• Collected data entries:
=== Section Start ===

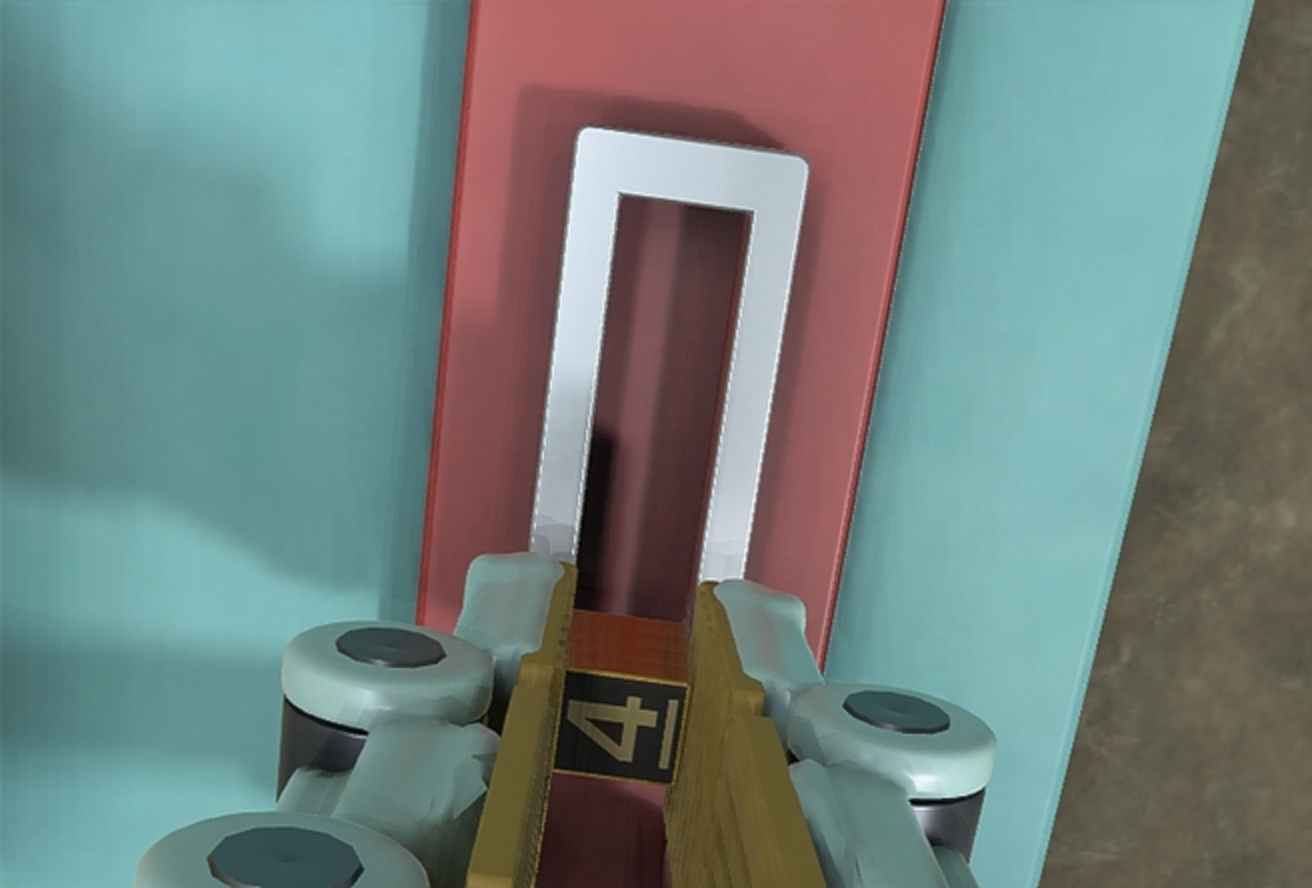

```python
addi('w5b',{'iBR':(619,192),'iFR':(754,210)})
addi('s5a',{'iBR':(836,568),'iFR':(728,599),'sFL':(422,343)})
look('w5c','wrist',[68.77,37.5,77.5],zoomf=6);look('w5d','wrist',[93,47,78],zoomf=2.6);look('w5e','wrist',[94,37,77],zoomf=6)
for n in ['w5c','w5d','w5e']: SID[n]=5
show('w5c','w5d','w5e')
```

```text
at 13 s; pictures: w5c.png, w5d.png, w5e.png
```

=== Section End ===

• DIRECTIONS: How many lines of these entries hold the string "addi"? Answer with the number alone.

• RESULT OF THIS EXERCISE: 2